I’ve been pondering life lately and thought I’d share some of my insights.
Someone commented recently that my life was perfect, there was an element of jest to this remark, and perhaps a touch of jealousy, that I choose to do as much as I do. It got me thinking…
Firstly, I believe every single one of us is perfect, and perfection by it’s very name cannot be improved upon. Our behaviour and reactions to issues that arise can be improved.
I was born in a town 6hrs away from where my grandfather lay dying, he died the next day. I was not the son my father wanted, in order to name his new baby after his father. Patriarchy was important to my father.
When I was 5 months old my maternal grandmother died. I was the 2ndchild and my grandmother had told my mother it wasn’t fair on the eldest child to have another one so soon (22 months apart).
Eventually I was the middle child of 3 girls, with 3 younger brothers. Sarcasm and ridicule were the norm. I shut myself off creatively, intuitively, and in many other ways for many years. I didn’t want to bring attention to myself, I shunned the spotlight whilst I actually craved it.
Any or all of these circumstances could have had a more dramatic outcome on my life. Yes, rejection and ridicule are still triggers for me, causing a depressive outlook of self pity… but not once in my childhood did I think I wasn’t loved and supported by my parents. I count that as blessed and am extremely grateful to them for that.
At 22yrs old I married a guy not unlike my father in some respects, and nothing like him in others. We had the usual differences of opinions and struggles that all marriages have but again, I knew I was always loved and supported and am extremely grateful for that as well.
I miscarried my first pregnancy but it was counted by both sets of our parents as ‘for the best’ because we had not yet married, therefore it was never discussed.
I gave birth to 3 healthy sons in a 3.5yr period, and all 3 have grown into adults with partners of their own and 2 grandsons for me so far. Again, I am extremely grateful for them all, even though I suffered from PND after the birth of the 3rdone and life was a struggle to get out of a black hole. My life is blessed though so I received help and got through it.
My husband was diagnosed with Multiple Sclerosis when the boys were 11, 13, and 15 yrs old, although he’d had undiagnosed symptoms for 5 years. When he died by his own hand 8 years later to avoid the end stages of this insidious disease the pain in my chest was a physical feeling of breaking open. I fell into a deep black hole. Everybody told me how strong I was and congratulated me on how well I was coping. I smiled, went to work, did what needed to be done…and for 2 years I came home from work, ignored the phone, drank a bottle of wine, ate a block of chocolate and cried myself to sleep, wondering what point there was in even living. I saw the devastating effect his death had on my sons and my siblings and that felt like the only reason for me not to follow him, I didn’t want to inflict any more pain on any of them. I still believe I was blessed and am extremely grateful for the years we did have together as a whole family unit, not everybody gets even that.
I sought help. I went away on retreat for 4 weeks and changed my health and my thinking and came back and began changing my life. Again, I am grateful that I was able to do that and I know not everybody is in a position to choose that option.
Over 7 years on from that I now have a range of things that keep me feeling the joy of living – healthy and happy. My connection to nature, my sugar free and grain free eating habits, my regularish practice of QiGong, meditation, and Nia, and of course doTERRA essential oils, which have become my best friends.
One of my greatest strengths and passions is Connection though, and the realisation that this is something that seems to be diminishing in many people’s lives makes me sad. No longer do people drop by your home just because they are in the neighbourhood, getting people to answer invitations to parties and events is a struggle, there is a definite decline in dinner parties, card nights, and dances. Social activity is often only a quick coffee in a café, or a drink in a bar – no time for real connection and meaningful conversations. Texts and emails are often misconstrued and/or taken more personally than they would have if said face to face. We need time to just ‘be’… not all our time needs to be ‘productive’ in the Western capitalist way of thinking.

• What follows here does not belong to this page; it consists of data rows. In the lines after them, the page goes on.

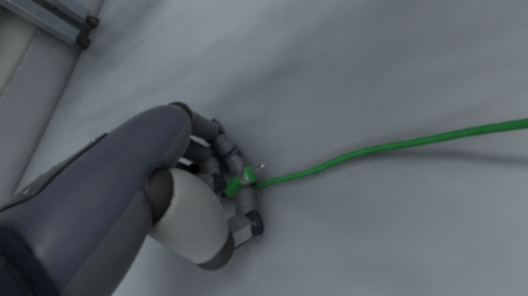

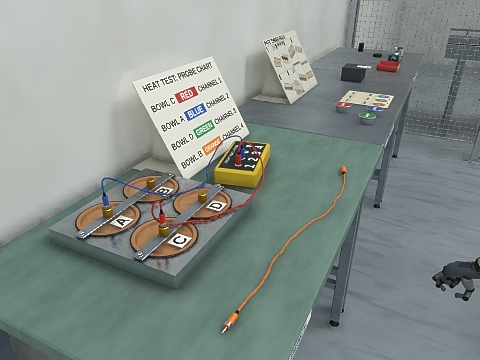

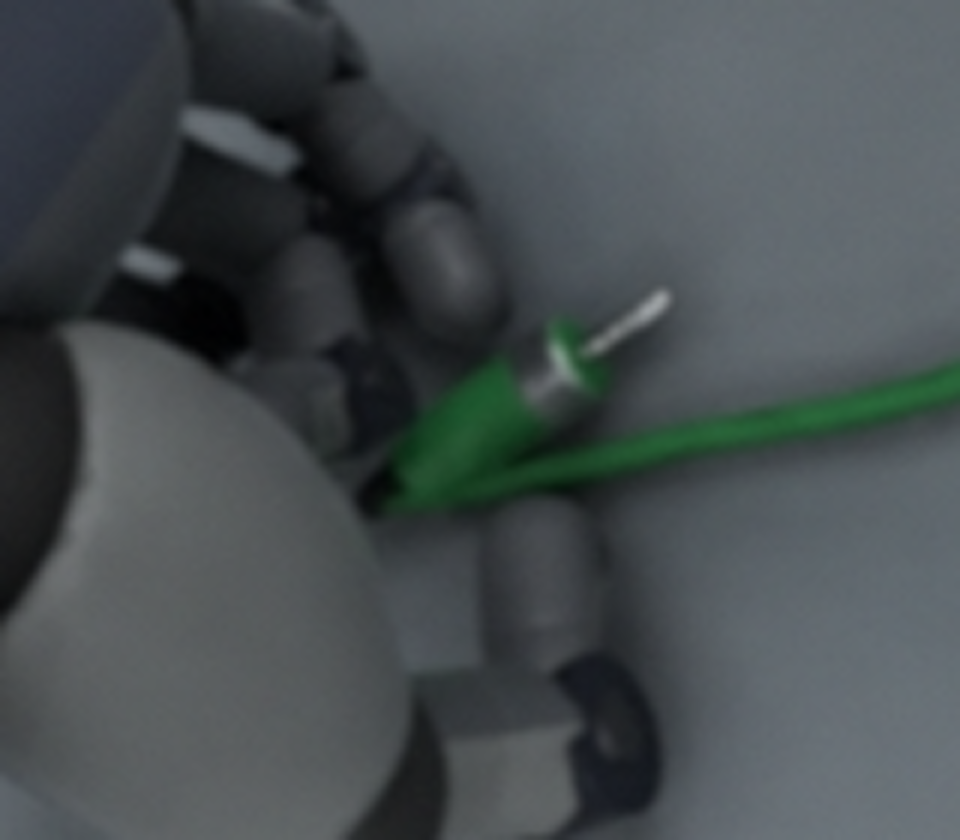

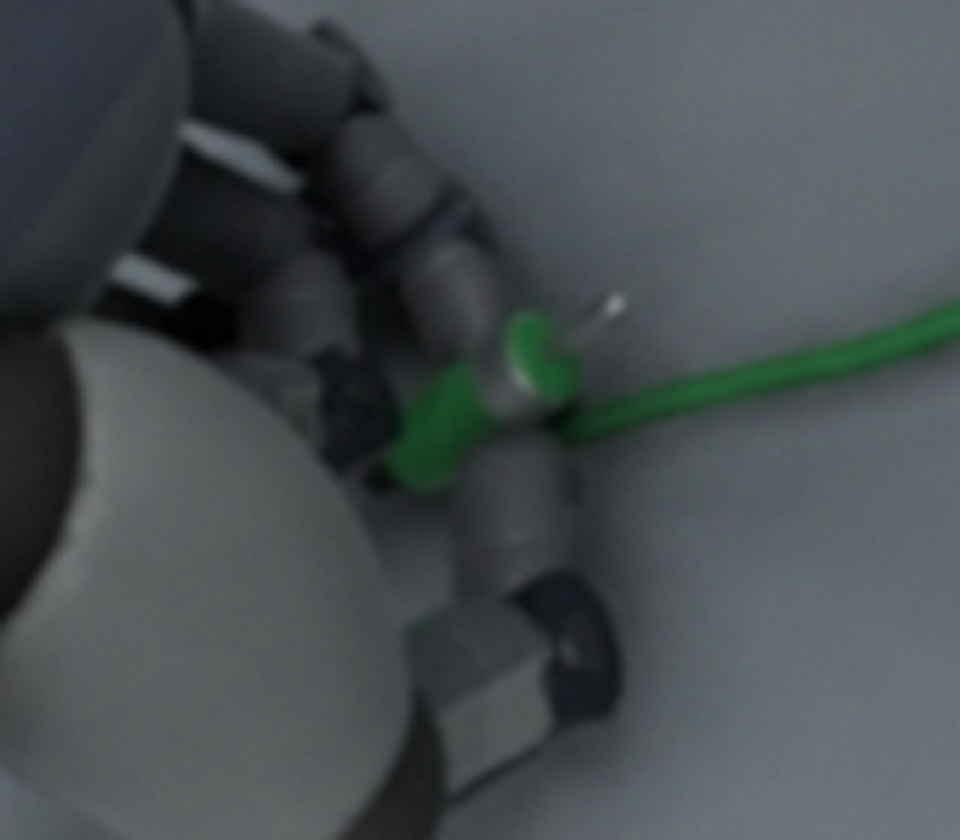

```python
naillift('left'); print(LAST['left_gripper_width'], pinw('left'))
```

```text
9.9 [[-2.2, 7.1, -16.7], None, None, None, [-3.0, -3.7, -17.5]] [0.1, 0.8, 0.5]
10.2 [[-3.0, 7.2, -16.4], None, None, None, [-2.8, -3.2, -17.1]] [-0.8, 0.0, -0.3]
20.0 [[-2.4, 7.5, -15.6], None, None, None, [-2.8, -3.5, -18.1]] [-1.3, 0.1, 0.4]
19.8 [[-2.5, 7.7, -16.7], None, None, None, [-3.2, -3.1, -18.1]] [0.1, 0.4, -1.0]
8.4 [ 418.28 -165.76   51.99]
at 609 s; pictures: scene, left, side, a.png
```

But I digress… I do think my life is perfect. Perfect for me. Perfect at this time and in this space. I am excited about what the future will bring for me and I know there are so many wonderful things happening in the world. We can have a better life, we just have to believe it and little by little change our attitude, perfectly.
[This photo is the weeping crabapple tree a close friend planted for me after my husband died. I keep thinking about pruning out the rebel suckers that are growing upright, but I see them as the strong components and proof that we can grow towards the light even when part of us is weeping.]